Maandelijks archief: april 2014

De lift

Afbeelding

 

Een lift is een noodzakelijk vervoersmiddel in een huis waar rollators en rolstoelen een deel van het menselijk lichaam zijn. De alternatieve viering van de sjabbat op de vierde van het gebouw is net afgelopen en ik heb vier bewoners bij mij voor de gekleurde liftdeuren staan. Een alternatieve sabbatviering houdt in dat wij een op de vrijdagmiddag een verkorte versie van de sjabbat inwijding uitvoeren voor die bewoners voor wie een gewone viering niet meer voldoet aan hun mogelijkheden, qua lengte en tijdstip van de dag.

De liftdeuren zijn op deze etage een onderdeel van een muurschilderij. Het panorama van de muren van Jeruzalem gaat open en een ruime lift wordt zichtbaar. Met een beetje passen en meten lukt het om de vier dames en mijzelf in de beweegbare ruimte te rijgen. Links in de hoek een mevrouw met een voortschrijdende dementie daarachter de twee lopende dames, waarvan een met een rollator. Aan de rechterkant een bewoonster gezeten op een rolstoel. Ik kan er nog net bij achter achter de rolsoel. Ik druk op de knop van de begane grond en de lift zet zich in werking. De afdaling is via de glazen wand aan de voorkant goed te volgen. De dementerende vrouw, die tot voor kort zich per voet en met rollator verplaatste beseft niet meer wat een lift is. Het gevoel van de lift roept onprettige fysieke gevoelens bij haar op. Ze steunt en kreunt duidelijk hoorbaar. De opstelling geeft mij geen mogelijkheid om met haar in contact te treden en haar gerust te stellen. Ik heb tijdens het plaatsen van iedereen in de lift over het hoofd gezien dat ik beter in de nabijheid van mevrouw had moeten zijn. Ik was al blij dat ik iedereen in de lift had. Terwijl wij fysiek dalen komt vanuit mijn binnenste opnieuw de vraag omhoog of wij niet beter voor mevrouw en enkele anderen bewoners, waarvan de cognitieve vermogens afnemen een eigen viering zouden moeten organiseren. Een alternatieve viering van een alternatieve viering. De ultieme manier van maatwerk.

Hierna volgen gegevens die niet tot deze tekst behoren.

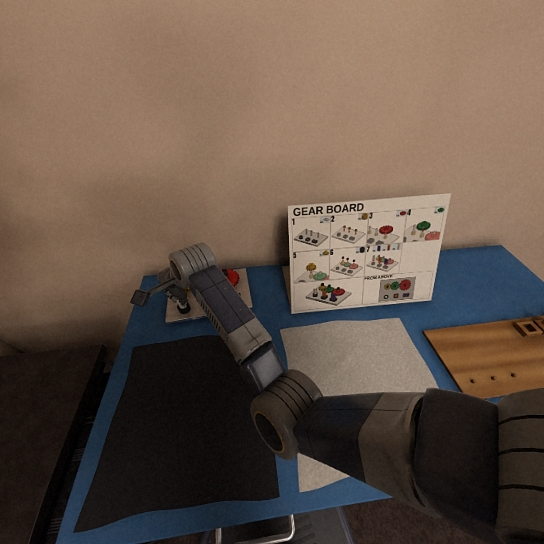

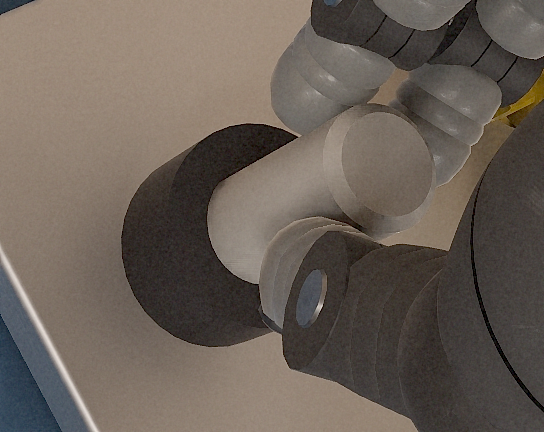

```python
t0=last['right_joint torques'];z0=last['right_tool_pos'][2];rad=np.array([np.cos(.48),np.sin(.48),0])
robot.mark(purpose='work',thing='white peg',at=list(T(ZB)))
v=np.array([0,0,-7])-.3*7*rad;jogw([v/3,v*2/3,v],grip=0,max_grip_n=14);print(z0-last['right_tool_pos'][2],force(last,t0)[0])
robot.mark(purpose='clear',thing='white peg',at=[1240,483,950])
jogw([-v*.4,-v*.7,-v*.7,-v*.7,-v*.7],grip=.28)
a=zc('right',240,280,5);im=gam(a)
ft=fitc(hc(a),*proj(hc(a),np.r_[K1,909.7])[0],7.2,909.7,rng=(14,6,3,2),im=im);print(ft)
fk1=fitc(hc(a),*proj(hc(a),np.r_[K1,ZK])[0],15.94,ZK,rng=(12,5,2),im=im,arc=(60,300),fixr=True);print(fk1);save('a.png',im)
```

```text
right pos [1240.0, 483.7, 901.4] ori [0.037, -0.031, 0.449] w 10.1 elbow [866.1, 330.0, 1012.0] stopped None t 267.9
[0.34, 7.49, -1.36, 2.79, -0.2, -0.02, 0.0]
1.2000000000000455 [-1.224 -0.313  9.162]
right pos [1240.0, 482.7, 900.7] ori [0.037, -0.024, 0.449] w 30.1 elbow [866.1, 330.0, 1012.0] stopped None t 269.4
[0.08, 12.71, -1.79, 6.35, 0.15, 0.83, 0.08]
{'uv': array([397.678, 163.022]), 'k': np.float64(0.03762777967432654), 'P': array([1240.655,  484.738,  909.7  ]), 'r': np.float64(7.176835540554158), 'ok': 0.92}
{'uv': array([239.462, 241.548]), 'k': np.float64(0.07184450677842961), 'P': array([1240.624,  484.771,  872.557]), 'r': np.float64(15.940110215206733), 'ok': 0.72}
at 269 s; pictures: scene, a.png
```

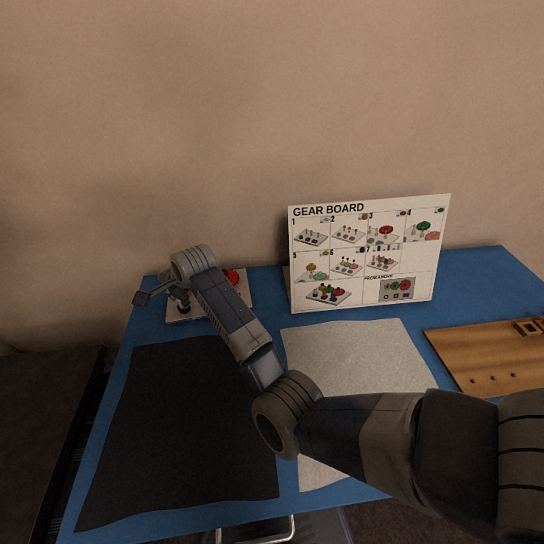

De lift heeft de maximale afstand naar beneden afgelegd en de liftdeuren openen zich op de begane grond. De twee vrouwen, twee ranke kleine gezusters, zonder bril maar met een wit volle haardos, lopen aan mijn rechterkant naar buiten. Nadat een van hen, de jongste van de twee aan mij een bevestiging heeft gevraagd en met haar rollator naar buiten loopt volgt haar zus. Ik rij de vrouw op de rolstoel waar ik achter stond uit de lift. Ik zet haar op zodanige afstand van de lift dat ik zo meteen de dementerende mevrouw met gemak de lift uit kan rijden. ‘Ik moet naar boven’, de vrouw in de rolstoel, die daar in zit na een ongelukkige val een paar dagen geleden wendt zich tot mij. ’Ik moet naar de w’. Discreet kort ze wc af met de letter w. ‘Dan breng ik nu weer naar boven’. Antwoord ik haar. Een moment gaat het door mij heen dat ik misschien ook iemand van de zorg naar beneden kan roepen. Echter comfortabeler voor iedereen is een gang naar haar eigen wc op haar kamer op de tweede verdieping. Ik richt mij op om de andere mevrouw uit de lift te rijden. Ik zet een stap, nog een stap en op dertig centimeter voor mij sluit met een razendsnelle beweging de twee deuren. Een wanhopige poging mijn handen tussen de sluitende deuren te bewegen mislukt. Mevrouw is uit mijn zicht verdwenen op weg naar boven. Daar sta ik dan, uitkijkende op twee dichte liftdeuren en behalve op de lift knop met de pijl naar boven te drukken kan ik niets doen. Arme mevrouw die als niets begrijpende liftboy de verdiepingen aan het langsgaan is. Ik pak mijn telefoon en informeer mijn collega, die op de vierde verdieping is achtergebleven. ‘Ja, met mij, ik sta beneden’. Maar voordat ik haar de situatie kan uitleggen openen de liftdeuren zich. ’Laat maar, het probleem is opgelost’. Ik stop de telefoon snel in mijn broekzak en loop naar mevrouw, die gelukkig nog steeds in de lift zit. Ik stel haar gerust en rij haar rustig de lift uit. Ik breng deze mevrouw naar de binnentuin, terwijl ik tegen de vrouw, die naar de wc wil vertel dat ik zo terug kom.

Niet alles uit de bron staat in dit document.